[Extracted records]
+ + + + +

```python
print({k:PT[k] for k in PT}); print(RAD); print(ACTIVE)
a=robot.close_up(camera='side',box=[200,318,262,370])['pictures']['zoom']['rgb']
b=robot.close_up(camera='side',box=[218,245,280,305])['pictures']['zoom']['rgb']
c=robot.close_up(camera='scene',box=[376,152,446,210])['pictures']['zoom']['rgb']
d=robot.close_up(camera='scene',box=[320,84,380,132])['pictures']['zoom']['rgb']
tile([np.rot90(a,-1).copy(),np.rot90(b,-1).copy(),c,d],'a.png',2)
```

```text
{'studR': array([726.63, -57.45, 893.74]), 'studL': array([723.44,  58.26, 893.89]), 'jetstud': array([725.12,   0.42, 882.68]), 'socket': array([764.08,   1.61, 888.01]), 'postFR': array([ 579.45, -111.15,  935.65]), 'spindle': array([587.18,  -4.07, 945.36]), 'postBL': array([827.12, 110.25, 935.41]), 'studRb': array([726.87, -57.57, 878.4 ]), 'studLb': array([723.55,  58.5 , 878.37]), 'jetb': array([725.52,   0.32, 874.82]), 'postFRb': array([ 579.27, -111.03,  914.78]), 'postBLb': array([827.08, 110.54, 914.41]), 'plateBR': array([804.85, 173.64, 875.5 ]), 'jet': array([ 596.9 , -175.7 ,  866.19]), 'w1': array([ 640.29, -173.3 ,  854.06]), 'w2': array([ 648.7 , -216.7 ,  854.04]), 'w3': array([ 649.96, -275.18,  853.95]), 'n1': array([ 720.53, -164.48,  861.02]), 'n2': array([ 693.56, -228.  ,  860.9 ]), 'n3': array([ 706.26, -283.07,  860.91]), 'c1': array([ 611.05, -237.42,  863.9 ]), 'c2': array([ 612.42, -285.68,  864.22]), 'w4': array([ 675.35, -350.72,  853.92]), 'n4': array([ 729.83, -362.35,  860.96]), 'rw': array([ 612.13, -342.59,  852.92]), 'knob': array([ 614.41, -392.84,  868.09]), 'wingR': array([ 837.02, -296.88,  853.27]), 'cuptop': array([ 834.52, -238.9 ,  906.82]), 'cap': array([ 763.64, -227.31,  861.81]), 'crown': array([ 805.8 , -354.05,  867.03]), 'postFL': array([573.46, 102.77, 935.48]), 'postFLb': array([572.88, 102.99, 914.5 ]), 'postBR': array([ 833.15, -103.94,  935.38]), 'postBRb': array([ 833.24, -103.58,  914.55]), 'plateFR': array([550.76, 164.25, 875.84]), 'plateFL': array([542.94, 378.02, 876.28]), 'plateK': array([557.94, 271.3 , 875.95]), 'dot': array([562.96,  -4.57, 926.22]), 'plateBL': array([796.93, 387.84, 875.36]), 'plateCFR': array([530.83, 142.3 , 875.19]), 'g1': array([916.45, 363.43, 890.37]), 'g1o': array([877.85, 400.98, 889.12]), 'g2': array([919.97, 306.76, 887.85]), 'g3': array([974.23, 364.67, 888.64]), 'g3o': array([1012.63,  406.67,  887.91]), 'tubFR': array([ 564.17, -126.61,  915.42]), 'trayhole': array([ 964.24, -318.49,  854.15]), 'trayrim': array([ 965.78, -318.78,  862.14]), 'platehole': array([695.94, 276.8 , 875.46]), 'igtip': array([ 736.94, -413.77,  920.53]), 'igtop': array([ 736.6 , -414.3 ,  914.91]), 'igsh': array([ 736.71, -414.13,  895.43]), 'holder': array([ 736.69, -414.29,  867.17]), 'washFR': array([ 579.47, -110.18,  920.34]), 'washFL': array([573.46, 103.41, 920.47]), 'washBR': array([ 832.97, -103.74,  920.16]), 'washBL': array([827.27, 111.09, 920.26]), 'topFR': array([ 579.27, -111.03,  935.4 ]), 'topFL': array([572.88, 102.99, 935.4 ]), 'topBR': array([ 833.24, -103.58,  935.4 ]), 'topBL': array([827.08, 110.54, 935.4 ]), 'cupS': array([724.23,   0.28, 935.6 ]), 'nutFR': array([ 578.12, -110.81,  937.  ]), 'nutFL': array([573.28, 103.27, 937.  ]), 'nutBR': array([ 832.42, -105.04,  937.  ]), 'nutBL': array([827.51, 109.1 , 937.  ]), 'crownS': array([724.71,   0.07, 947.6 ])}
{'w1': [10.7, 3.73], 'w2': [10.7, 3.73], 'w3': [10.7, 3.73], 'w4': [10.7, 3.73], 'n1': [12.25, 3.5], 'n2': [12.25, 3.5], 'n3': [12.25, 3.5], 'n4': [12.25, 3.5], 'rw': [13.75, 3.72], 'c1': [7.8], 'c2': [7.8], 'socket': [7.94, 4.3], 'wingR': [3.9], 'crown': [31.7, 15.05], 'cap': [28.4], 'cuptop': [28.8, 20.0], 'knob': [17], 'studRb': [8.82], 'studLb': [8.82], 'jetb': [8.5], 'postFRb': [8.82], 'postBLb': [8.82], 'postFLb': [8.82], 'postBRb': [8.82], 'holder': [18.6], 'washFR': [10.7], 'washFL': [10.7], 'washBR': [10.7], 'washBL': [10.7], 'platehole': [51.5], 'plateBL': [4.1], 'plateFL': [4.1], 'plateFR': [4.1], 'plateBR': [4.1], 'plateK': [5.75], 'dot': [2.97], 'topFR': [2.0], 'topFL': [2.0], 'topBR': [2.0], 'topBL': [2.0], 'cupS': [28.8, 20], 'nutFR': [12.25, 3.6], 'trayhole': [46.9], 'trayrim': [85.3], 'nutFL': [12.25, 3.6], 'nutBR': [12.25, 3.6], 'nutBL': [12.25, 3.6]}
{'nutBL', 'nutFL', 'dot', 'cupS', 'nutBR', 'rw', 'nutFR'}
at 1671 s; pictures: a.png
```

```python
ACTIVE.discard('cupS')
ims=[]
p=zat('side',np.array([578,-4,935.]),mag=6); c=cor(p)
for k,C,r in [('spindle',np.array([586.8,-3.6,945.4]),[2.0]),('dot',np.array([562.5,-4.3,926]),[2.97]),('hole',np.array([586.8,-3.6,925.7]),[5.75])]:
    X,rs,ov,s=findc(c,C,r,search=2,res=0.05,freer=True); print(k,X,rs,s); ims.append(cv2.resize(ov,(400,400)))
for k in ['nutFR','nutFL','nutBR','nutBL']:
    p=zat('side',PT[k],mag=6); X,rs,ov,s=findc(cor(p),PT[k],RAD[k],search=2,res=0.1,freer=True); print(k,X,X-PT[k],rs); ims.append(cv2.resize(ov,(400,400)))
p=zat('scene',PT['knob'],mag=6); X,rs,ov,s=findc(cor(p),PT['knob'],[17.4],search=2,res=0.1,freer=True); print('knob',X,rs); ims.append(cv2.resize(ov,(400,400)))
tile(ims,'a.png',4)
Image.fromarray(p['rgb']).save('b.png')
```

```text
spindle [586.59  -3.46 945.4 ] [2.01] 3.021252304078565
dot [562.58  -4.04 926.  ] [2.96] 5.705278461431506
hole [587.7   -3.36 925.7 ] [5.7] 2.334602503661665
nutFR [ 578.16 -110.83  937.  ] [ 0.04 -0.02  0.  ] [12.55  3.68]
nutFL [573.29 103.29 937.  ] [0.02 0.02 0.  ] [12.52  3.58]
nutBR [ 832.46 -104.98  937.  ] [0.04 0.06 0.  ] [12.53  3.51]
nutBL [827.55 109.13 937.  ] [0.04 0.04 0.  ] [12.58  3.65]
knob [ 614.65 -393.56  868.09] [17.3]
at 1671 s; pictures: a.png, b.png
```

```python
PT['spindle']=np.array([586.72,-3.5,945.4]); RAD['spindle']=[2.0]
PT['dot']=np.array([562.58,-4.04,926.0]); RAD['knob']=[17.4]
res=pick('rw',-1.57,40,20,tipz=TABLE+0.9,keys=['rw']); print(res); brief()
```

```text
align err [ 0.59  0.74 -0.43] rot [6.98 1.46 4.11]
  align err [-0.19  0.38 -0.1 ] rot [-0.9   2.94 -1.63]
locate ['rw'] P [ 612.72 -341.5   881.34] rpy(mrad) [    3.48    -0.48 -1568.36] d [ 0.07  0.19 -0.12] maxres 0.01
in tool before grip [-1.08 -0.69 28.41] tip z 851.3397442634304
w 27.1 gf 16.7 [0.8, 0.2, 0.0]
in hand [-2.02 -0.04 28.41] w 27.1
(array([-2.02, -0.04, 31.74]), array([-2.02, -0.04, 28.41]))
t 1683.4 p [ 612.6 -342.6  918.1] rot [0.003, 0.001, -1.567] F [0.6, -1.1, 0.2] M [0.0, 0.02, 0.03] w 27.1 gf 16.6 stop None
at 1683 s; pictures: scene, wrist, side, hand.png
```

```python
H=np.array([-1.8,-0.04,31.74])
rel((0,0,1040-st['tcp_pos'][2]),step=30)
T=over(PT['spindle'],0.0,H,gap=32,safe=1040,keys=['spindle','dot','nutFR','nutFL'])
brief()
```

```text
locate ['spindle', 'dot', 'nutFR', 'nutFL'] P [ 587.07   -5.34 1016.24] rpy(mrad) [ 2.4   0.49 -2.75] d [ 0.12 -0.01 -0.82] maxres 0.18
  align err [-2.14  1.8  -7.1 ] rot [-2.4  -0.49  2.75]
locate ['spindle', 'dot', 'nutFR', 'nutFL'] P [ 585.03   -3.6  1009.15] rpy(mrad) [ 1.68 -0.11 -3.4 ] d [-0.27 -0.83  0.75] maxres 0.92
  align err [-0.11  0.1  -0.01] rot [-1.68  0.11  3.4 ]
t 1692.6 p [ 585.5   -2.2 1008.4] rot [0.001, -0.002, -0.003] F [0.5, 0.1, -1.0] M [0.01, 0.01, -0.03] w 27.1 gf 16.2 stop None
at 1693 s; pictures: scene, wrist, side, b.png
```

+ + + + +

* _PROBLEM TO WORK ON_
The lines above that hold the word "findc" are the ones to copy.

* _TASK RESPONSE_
    X,rs,ov,s=findc(c,C,r,search=2,res=0.05,freer=True); print(k,X,rs,s); ims.append(cv2.resize(ov,(400,400)))
    p=zat('side',PT[k],mag=6); X,rs,ov,s=findc(cor(p),PT[k],RAD[k],search=2,res=0.1,freer=True); print(k,X,X-PT[k],rs); ims.append(cv2.resize(ov,(400,400)))
p=zat('scene',PT['knob'],mag=6); X,rs,ov,s=findc(cor(p),PT['knob'],[17.4],search=2,res=0.1,freer=True); print('knob',X,rs); ims.append(cv2.resize(ov,(400,400)))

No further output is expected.